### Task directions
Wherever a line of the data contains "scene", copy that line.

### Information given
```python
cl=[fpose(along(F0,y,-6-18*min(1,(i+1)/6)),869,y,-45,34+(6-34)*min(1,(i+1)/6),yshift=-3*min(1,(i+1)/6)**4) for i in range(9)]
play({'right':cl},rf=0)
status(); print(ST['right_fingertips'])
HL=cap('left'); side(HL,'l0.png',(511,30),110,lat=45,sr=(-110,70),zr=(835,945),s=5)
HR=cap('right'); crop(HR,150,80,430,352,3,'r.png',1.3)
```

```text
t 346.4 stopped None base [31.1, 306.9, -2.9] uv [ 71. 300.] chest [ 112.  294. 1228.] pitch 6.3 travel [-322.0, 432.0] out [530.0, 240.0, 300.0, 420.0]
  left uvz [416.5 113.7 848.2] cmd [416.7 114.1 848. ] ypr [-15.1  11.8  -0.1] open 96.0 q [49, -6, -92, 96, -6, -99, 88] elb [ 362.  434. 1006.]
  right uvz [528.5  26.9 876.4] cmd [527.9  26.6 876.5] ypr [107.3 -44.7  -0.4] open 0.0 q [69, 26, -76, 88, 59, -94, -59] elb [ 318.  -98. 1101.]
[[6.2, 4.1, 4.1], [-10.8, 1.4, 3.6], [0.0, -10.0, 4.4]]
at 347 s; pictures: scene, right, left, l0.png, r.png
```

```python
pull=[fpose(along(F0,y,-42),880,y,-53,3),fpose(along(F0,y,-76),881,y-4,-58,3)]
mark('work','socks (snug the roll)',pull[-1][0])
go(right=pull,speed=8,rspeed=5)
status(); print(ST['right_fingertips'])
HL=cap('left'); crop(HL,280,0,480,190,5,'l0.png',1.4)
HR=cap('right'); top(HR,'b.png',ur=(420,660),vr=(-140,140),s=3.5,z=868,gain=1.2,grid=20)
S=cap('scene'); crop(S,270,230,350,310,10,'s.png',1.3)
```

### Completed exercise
at 347 s; pictures: scene, right, left, l0.png, r.png
S=cap('scene'); crop(S,270,230,350,310,10,'s.png',1.3)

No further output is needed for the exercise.